Comment by orbital-decay
2 years ago
Reliable search is just generally hard to implement for OSM, as it's highly chaotic. There's no single schema forced upon everyone. The same feature can be tagged in multiple ways, which are dependent on the consensus between mappers, country/jurisdiction, culture, particular mapper preference etc. This is especially relevant for addresses and businesses.
Um, the wiki is the single schema forced upon everyone: https://wiki.openstreetmap.org
Searching the schema works just fine, it's just hard to find typos and support natural language queries. Google set the standard for searching, we need to remember that we're literally comparing a volunteer project against the world leader in search who also has the money to employ a hundred distributed servers for every query versus the offline on-your-phone search of something like OsmAnd.
Borders is one of the few things that need to be different between countries (county, municipality, city group (Kreisstadt), city region (Städteregion), etc.: every country has a different hierarchy of subdivisions which OSM translates to numeric admin_level values). Some countries use the abbreviated street names like St. John St., others have the convention to expand Saint John Street. Different road types have different rules (is a tractor allowed on rural motorways? In Uganda maybe yes). These handful of things which you'll need to set per country are defined on the wiki, but 99% is the same. Particularly for searching where the name and POI tags like shop=x are the most relevant: after normalising the street name abbreviations, you're pretty much good.
Well, to be fair, the search isn't working well even when you enter the exact string.

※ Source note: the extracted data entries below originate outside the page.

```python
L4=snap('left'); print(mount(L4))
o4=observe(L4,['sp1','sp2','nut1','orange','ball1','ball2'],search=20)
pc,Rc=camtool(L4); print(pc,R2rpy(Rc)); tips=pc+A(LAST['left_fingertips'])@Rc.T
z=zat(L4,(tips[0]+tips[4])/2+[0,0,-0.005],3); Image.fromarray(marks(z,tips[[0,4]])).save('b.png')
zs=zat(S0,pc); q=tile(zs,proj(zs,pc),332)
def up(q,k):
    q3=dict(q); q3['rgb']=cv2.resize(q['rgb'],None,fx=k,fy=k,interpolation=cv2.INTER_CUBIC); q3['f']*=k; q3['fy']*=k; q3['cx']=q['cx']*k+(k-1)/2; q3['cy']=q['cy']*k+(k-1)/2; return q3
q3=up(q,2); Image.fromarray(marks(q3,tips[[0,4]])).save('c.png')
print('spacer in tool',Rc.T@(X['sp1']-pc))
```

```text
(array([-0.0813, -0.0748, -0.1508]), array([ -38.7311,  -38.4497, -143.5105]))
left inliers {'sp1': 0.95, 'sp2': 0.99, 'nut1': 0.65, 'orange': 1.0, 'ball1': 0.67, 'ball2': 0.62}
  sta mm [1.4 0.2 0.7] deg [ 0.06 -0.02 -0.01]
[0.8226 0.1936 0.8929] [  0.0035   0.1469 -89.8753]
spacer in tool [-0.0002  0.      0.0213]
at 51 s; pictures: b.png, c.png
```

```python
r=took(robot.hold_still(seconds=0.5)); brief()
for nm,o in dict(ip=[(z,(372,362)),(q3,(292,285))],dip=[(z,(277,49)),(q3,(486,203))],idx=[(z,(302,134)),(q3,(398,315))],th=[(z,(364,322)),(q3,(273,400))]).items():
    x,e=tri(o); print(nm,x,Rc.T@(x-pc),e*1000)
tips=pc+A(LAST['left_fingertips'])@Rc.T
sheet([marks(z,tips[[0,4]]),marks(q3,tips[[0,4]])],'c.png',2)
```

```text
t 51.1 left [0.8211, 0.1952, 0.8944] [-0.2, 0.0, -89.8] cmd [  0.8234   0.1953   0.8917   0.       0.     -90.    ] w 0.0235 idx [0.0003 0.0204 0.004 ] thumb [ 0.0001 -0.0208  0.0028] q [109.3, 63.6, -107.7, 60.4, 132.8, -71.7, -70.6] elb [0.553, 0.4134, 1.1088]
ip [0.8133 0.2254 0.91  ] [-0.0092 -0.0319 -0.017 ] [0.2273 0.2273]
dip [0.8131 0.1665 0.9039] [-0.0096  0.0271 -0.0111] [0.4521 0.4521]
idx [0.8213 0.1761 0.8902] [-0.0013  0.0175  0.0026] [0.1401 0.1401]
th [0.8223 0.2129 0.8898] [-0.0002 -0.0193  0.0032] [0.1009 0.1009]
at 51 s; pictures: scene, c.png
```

I just last week searched for a specific address, entered exactly the correct street name and the app just did not show the street name in my target city as a result. When clicking on the right location (taken from memory) the address was shown correctly, just the search did not work at all.
Also, in the same city, route planning (by bus) did not work. Which was a bit funny to me, when I lived there 10 years ago the city refused to make the bus data available to Google Maps, so back then it was Google Maps that also could not do route planning there.
I like Organic Maps, with its offline functionality it provides a layer of reliability that Google Maps is missing - and my phone has no Gapps anyway. But it's a pity neither search nor navigation is close to what Google can offer.
OSM Wiki is not the mechanically enforced schema, it's just a collection of knowledge about the actual tagging practice. Which is entirely chaotic, and the collective consensus is dynamic - usually the most used tag wins, but there are less used alternatives here and there. There are many good proposals that failed to get traction due to too few people backing them up or for some other reason.
The addresses in particular are heavily dependent on the country and region. And of course OSM is a subject for controversies and stupid edit wars as well, just like Wikipedia.
I'm not criticizing OSM, mind you - just explaining why it's hard to implement a good search in it; you have to constantly adapt your application to what people actually use in the map in different countries/language communities.
See https://wiki.openstreetmap.org/wiki/Any_tags_you_like for confirmation of the first paragraph.
> The same feature can be tagged in multiple ways
That is not huge problem. You can support just the most common schema. Except some rare cases it will not have real bad consequences (note: as OSM mapper I put quite significant effort into getting rid of some pointless duplicates, but I do not consider it a blocker for data use).
The problem is that making search working well with descriptive, incomplete, typoed, confused input is really, really, really hard. Google Maps search is the most amazing Google project for me.